Pat Lind (left) and Dr Kingsley Stevens (right) demonstrating recombination of viruses to His Royal Highness Prince Philip, Duke of Edinburgh, while on a visit to the institute in 1954.
In 1949, Macfarlane Burnet and research assistant Patricia Lind become the first researchers to show that flu viruses can exchange genetic material and create new strains.1 This helps to explain how pandemic flu viruses emerge.
Scientists already knew that flu viruses changed – and that vaccines could fail because of this – but they didn’t understand how they changed.
Burnet and Lind use strains of Influenza A sub-types NWS and MEL to infect a cell and find among the virus progeny recombinants with traits of each of the parent strains. These hybrid strains are the first animal viruses ever knowingly produced2
Burnet was “greatly excited” by the result at the time3 The institute produced more than 40 papers around the topic but the research didn’t go anywhere. Burnet abandoned it in 1957 as he switched the institute’s focus to immunology.

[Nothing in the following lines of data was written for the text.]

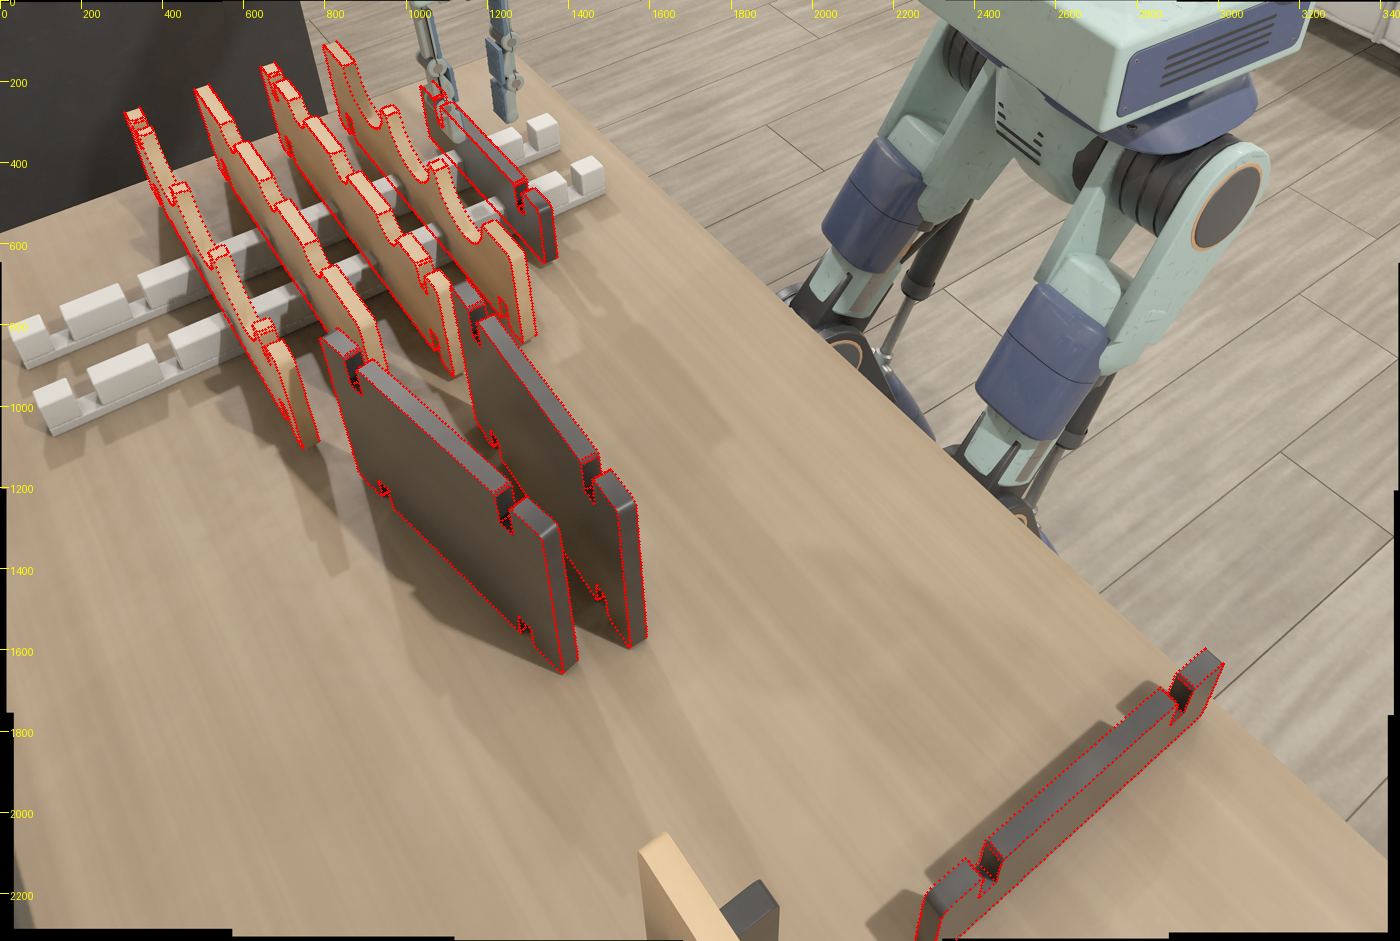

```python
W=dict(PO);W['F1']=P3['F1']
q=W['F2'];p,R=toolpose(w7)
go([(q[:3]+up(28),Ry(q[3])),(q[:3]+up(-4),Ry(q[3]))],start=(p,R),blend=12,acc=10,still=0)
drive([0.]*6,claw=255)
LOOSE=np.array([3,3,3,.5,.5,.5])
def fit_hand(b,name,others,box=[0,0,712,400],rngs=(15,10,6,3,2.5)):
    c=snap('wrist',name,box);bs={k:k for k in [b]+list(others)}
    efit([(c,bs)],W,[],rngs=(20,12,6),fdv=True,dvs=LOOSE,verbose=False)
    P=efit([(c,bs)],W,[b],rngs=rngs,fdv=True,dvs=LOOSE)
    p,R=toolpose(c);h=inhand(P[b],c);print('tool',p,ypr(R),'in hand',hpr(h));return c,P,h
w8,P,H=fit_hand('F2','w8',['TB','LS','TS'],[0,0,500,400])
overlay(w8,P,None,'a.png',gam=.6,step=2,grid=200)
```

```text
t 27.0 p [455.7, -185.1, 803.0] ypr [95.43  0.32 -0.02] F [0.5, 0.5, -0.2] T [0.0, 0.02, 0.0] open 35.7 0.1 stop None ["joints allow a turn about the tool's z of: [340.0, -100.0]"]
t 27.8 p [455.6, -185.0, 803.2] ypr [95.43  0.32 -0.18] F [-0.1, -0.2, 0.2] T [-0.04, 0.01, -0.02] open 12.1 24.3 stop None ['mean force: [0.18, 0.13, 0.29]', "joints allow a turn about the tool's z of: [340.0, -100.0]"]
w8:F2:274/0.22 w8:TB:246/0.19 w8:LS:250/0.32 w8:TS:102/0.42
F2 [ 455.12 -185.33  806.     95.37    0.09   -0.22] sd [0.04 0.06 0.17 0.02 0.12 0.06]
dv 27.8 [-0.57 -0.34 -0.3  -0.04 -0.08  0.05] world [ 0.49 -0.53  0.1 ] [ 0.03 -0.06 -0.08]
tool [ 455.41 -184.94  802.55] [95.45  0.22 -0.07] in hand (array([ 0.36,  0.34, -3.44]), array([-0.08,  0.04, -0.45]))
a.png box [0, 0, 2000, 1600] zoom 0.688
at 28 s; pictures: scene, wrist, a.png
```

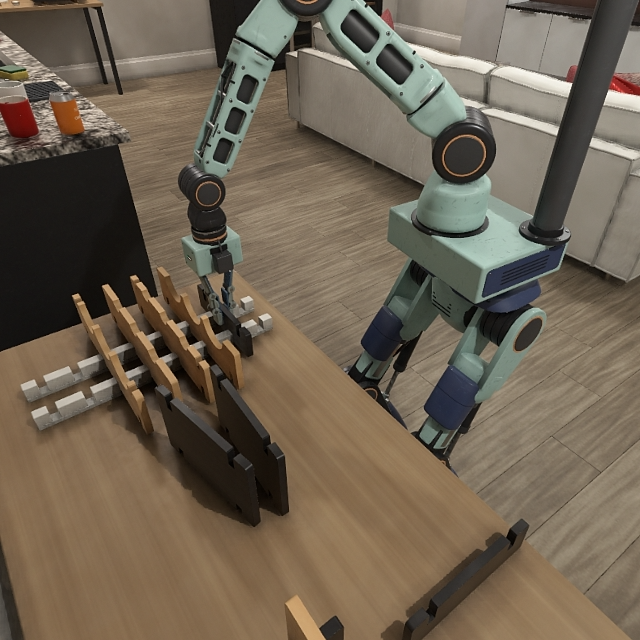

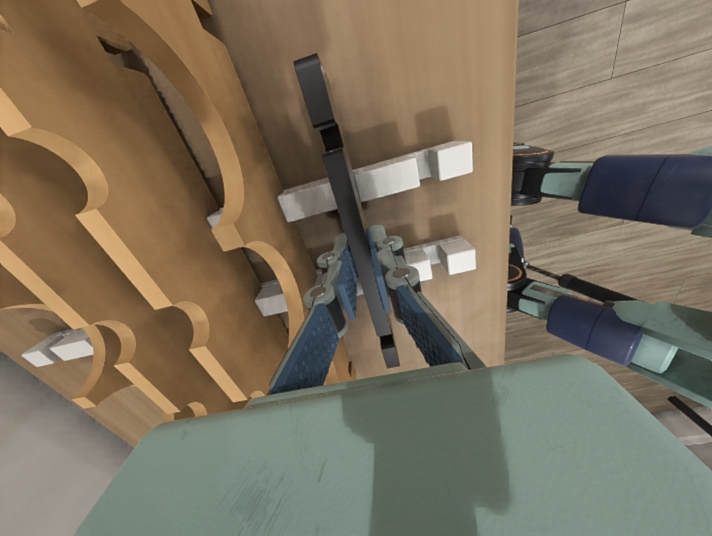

The discovery of the ‘recombination’ or ‘reassortment’ of flu strains did, however, provide a standard procedure in many virus laboratories, and acted as a signal to the world that a new approach to flu was needed.
1Burnet, F. M. and Lind, P. E., ‘Recombination of characters between two influenza virus strains’, Australian Journal of Science, vol. 12, p. 109, (1949).
2Burnet F.M., Walter and Eliza Hall Institute 1915-1965, Melbourne University Press, (1971), p124.
3Burnet, Sir Macfarlane, Changing Patterns: An Atypical Autobiography, William Heinemann, (1968), p139.